26. Section 4.3. (line 467 – 480) starts with a general description of Mkhuze Wetland System which might be transferred to the methods or the introduction. Or are these statements conclusion from your data? If so, please make the link to your results.

• a) The first sentence refers to the previous subsection (4.2), where interpretations of OM properties from measured parameters are given, and introduces the following conclusion on OM transport pathways.
• b) The second sentence extends the interpretation of OM to sediments in general and justifies this with literature references.
• c) The following sentences (lines 472ff) are the essence of the interpretation of OM properties and inferred transport pathways. These are related to the available literature and any discrepancies that arise are discussed.

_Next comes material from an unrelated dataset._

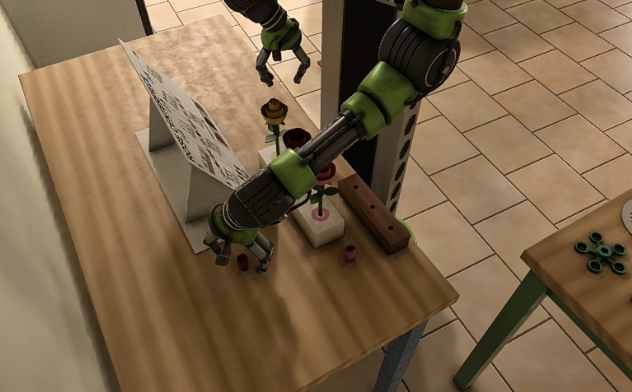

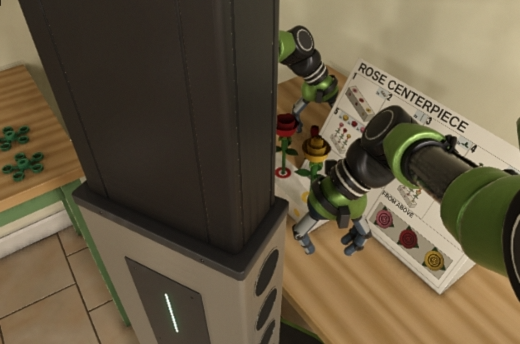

27. 494 – 499 is this general knowledge of literature or is this a conclusion from your results? Please make the link to your data

• It is a conclusion from our results, as shown by the respective sentence beginnings "Therefore, it can be concluded [...]" (line 494) and "The identification of the Mkhuze Swamps as [...]" (line 494).

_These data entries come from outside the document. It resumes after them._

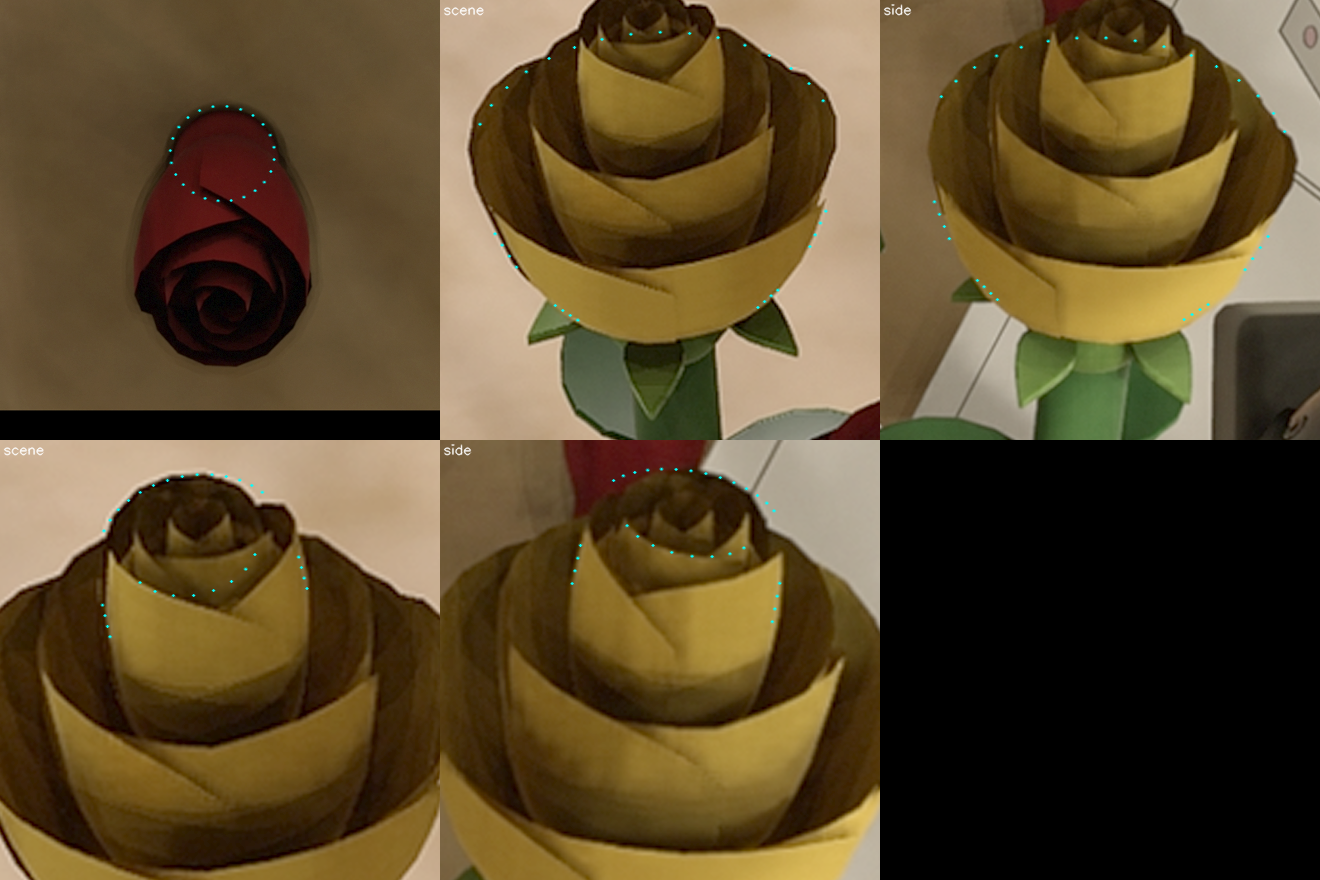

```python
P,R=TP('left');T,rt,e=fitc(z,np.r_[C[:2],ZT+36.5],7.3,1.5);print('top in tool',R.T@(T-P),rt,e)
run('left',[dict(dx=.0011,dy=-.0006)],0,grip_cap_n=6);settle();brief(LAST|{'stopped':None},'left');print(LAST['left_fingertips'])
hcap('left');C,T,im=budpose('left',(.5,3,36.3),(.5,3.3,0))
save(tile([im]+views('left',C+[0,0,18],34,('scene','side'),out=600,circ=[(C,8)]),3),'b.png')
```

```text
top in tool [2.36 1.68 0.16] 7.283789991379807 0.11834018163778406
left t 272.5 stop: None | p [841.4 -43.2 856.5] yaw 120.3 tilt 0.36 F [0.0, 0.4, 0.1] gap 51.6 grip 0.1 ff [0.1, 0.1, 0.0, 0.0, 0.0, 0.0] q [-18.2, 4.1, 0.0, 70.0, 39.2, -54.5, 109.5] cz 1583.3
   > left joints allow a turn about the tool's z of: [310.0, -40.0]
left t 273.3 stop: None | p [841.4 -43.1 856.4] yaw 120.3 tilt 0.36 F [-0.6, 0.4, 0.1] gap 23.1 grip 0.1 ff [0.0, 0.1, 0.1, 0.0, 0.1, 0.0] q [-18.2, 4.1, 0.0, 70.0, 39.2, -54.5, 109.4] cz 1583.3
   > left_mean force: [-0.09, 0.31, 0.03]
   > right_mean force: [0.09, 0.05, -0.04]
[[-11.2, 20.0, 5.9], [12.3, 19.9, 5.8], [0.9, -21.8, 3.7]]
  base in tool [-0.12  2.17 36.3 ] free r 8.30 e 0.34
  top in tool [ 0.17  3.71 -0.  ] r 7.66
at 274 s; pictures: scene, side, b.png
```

28. Some conclusions might be considered speculative.... e.g., from the result that “....the higher hydrogen isotope signature of the sedimentary n-alkanes in the lake probably resulted from a dominant contribution of lakeshore vegetation” (line 464 – 465) the general conclusion is drawn, that “OM in the surface sediments of Lake St. Lucia originates primarily from lakeshore vegetation” (line 501). There is no unmixing of possible source signatures, no quantitative evaluation. This is just one example, which leaves the impression, that conclusions drawn are based on rather qualitative assumptions and might even be speculative.

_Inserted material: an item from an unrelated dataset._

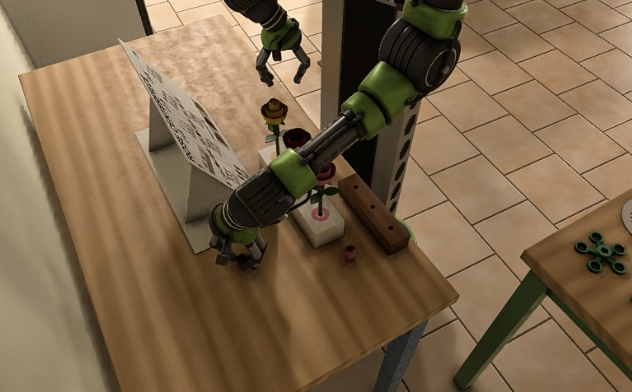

• a) The Rock-Eval analyses clearly show that in the lake area, "These results differ drastically from the OM results of the upstream sub-environments, but they do not reflect aquatic autochthonous contributions (as indicated by the low HI). Although the sources of this OM are probably terrestrial, it is not a detrital (allochthonous) OM reworked from the catchment area, but rather a proximal (para-autochthonous) contribution." (line 449ff).
• b) Analyses of plant wax-derived n-alkanes and their stable carbon and hydrogen isotopic compositions indicate that the vegetation source in the lake area is quite similar to the upstream environments (similar δ¹³C and relative alkane concentrations), while the significant offset in δD indicates a different water source that was available to plants for growth (see lines 455-463).
• c) To point out that our study, like most if not all scientific studies, cannot provide 100% certainty in interpretations, we used the word "probably", "mainly", etc.
• d) However, the combined interpretation of both methods suggests that the shoreline of the lake as the origin of the OM is the most reasonable explanation (line 464f).
• e) We agree with reviewer #2 that our study is mainly a qualitative study comparing different characteristics of OM obtained by a combination of methods. But to put it simply: If we do not find the upstream OM characteristics in the lake area, but instead find completely different characteristics, then in all likelihood the OM must have come from somewhere other than upstream.